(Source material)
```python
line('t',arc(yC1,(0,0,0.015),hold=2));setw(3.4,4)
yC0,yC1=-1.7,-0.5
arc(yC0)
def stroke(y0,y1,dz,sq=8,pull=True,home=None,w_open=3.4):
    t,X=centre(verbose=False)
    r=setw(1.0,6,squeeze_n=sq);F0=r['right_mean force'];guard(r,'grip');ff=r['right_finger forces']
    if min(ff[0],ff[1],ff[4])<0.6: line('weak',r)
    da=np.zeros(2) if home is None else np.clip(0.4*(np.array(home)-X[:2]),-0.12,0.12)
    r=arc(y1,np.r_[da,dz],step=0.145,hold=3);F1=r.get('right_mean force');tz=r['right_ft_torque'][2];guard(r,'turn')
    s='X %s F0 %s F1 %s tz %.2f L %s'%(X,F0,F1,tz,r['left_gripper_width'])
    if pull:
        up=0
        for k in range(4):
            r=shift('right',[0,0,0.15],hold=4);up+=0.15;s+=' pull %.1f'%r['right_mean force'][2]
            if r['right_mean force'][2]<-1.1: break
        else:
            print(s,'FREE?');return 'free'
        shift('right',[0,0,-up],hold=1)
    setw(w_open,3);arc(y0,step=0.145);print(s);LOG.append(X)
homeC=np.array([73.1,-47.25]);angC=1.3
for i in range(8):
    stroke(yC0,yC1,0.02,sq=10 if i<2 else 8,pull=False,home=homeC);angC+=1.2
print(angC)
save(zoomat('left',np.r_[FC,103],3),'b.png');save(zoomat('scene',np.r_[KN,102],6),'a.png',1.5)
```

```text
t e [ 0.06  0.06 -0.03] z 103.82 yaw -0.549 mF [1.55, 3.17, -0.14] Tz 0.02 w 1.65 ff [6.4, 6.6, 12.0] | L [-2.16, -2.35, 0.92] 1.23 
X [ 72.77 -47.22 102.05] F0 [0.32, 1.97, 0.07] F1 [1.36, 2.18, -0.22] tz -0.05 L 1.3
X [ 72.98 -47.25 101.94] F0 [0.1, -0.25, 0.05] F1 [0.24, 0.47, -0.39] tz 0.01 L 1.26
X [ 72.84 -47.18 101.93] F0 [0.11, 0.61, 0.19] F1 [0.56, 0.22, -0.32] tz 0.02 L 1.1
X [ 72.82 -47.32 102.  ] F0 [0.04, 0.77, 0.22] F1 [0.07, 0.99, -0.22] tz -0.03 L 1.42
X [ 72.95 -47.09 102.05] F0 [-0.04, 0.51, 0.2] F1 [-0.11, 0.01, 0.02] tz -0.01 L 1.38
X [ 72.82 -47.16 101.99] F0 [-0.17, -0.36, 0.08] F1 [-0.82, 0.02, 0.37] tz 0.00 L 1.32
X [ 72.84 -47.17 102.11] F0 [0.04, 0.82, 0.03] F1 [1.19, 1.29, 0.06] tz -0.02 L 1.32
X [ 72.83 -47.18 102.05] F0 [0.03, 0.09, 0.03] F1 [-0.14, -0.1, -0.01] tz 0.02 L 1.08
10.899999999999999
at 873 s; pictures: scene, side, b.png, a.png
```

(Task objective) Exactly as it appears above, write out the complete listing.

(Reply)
```python
line('t',arc(yC1,(0,0,0.015),hold=2));setw(3.4,4)
yC0,yC1=-1.7,-0.5
arc(yC0)
def stroke(y0,y1,dz,sq=8,pull=True,home=None,w_open=3.4):
    t,X=centre(verbose=False)
    r=setw(1.0,6,squeeze_n=sq);F0=r['right_mean force'];guard(r,'grip');ff=r['right_finger forces']
    if min(ff[0],ff[1],ff[4])<0.6: line('weak',r)
    da=np.zeros(2) if home is None else np.clip(0.4*(np.array(home)-X[:2]),-0.12,0.12)
    r=arc(y1,np.r_[da,dz],step=0.145,hold=3);F1=r.get('right_mean force');tz=r['right_ft_torque'][2];guard(r,'turn')
    s='X %s F0 %s F1 %s tz %.2f L %s'%(X,F0,F1,tz,r['left_gripper_width'])
    if pull:
        up=0
        for k in range(4):
            r=shift('right',[0,0,0.15],hold=4);up+=0.15;s+=' pull %.1f'%r['right_mean force'][2]
            if r['right_mean force'][2]<-1.1: break
        else:
            print(s,'FREE?');return 'free'
        shift('right',[0,0,-up],hold=1)
    setw(w_open,3);arc(y0,step=0.145);print(s);LOG.append(X)
homeC=np.array([73.1,-47.25]);angC=1.3
for i in range(8):
    stroke(yC0,yC1,0.02,sq=10 if i<2 else 8,pull=False,home=homeC);angC+=1.2
print(angC)
save(zoomat('left',np.r_[FC,103],3),'b.png');save(zoomat('scene',np.r_[KN,102],6),'a.png',1.5)
```

```text
t e [ 0.06  0.06 -0.03] z 103.82 yaw -0.549 mF [1.55, 3.17, -0.14] Tz 0.02 w 1.65 ff [6.4, 6.6, 12.0] | L [-2.16, -2.35, 0.92] 1.23 
X [ 72.77 -47.22 102.05] F0 [0.32, 1.97, 0.07] F1 [1.36, 2.18, -0.22] tz -0.05 L 1.3
X [ 72.98 -47.25 101.94] F0 [0.1, -0.25, 0.05] F1 [0.24, 0.47, -0.39] tz 0.01 L 1.26
X [ 72.84 -47.18 101.93] F0 [0.11, 0.61, 0.19] F1 [0.56, 0.22, -0.32] tz 0.02 L 1.1
X [ 72.82 -47.32 102.  ] F0 [0.04, 0.77, 0.22] F1 [0.07, 0.99, -0.22] tz -0.03 L 1.42
X [ 72.95 -47.09 102.05] F0 [-0.04, 0.51, 0.2] F1 [-0.11, 0.01, 0.02] tz -0.01 L 1.38
X [ 72.82 -47.16 101.99] F0 [-0.17, -0.36, 0.08] F1 [-0.82, 0.02, 0.37] tz 0.00 L 1.32
X [ 72.84 -47.17 102.11] F0 [0.04, 0.82, 0.03] F1 [1.19, 1.29, 0.06] tz -0.02 L 1.32
X [ 72.83 -47.18 102.05] F0 [0.03, 0.09, 0.03] F1 [-0.14, -0.1, -0.01] tz 0.02 L 1.08
10.899999999999999
at 873 s; pictures: scene, side, b.png, a.png
```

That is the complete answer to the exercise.